また、アジャイルとウォーターフォールでは生産性が比較されがちですが、従来の生産性という指標には、お客様にとっての価値、これは満足度、事業適合性や事業達成度と言い換えても良いかもしれませんが、こういう観点は含まれていませんでした。アジャイル開発での価値の追求はライン数とコストだけで表現できるものではないですよね。

加藤:
 そうです、そこを言って欲しかった(笑)。アジャイル開発では成果を見る尺度を変えないといけないし、これまでのマネジメント手法をそのまま適用することも出来ない。
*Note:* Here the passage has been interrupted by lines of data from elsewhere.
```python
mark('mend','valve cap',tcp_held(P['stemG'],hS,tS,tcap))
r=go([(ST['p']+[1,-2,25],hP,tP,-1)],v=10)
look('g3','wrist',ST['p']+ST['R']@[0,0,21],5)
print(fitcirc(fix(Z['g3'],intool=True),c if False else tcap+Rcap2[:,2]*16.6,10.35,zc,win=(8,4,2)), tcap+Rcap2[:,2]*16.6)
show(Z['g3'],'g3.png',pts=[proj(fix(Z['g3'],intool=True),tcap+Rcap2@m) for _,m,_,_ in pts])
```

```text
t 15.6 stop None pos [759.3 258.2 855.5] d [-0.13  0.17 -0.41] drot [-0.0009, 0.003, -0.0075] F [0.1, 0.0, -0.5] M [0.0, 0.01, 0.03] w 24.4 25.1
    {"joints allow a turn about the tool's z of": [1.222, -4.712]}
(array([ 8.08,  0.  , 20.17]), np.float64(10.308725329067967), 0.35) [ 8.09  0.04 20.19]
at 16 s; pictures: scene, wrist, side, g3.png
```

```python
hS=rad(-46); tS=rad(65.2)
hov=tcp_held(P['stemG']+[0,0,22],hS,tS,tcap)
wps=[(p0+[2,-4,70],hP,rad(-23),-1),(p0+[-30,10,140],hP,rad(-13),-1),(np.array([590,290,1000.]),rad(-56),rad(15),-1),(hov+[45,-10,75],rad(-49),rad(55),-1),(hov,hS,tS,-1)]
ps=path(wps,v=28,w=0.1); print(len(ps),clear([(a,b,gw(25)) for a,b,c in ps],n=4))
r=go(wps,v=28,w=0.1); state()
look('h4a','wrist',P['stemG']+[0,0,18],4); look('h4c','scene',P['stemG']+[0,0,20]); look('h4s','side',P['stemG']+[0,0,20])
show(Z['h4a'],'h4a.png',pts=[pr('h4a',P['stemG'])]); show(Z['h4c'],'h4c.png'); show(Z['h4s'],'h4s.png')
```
しかし現実には従来のマネジメントの中に置かれている。

伊山:
 そこに加えてテレワークですから、もう上位者が全ての決定をして、タスクを割り当て、それを指示し、監視する、というマネジメントでは限界があると思います。

-上栗:
 アジャイルの文脈だけでなく、デジタルトランスフォーメーションの文脈でもマネジメントの変革が叫ばれていますよね?

加藤:
 実はこのテレワーク環境というのはマネジメントの変革を一気に促進する大きなチャンスではないかと思うんです。アジャイル開発は究極的には自己組織化を目指していますよね。誰に指示されることなく、自分たちで課題を設定し、改善し、検証して、新たな課題を見つけ、また解決する。そんな自律的なチーム力がいま求められていると思うんです。

伊山:
 それは開発を見ていて強く感じます。全権委任はできないにしても、ある程度の権限をチームに落とさないと、回らなくなるのではないかと思うような場面を何度も見ています。ですから、自律化・自己組織化というのはテレワーク時代の開発には非常に重要だと思っています。
 個々人への監視・干渉・介入ができなくなった現在の環境は、従来のマネジメントから変革するチャンスであると共に、アジャイルチームの成長のチャンスでもあると思います。ですから、アジャイルにおけるテレワークをネガティブに捉える必要はなく、大いなるチャンスと考えたいですね。

上栗:
 我々も逆境と捉えずテレワークであることを最大限活用して変革して行きたいと思います。伊山エバンジェリスト、本日はありがとうございました。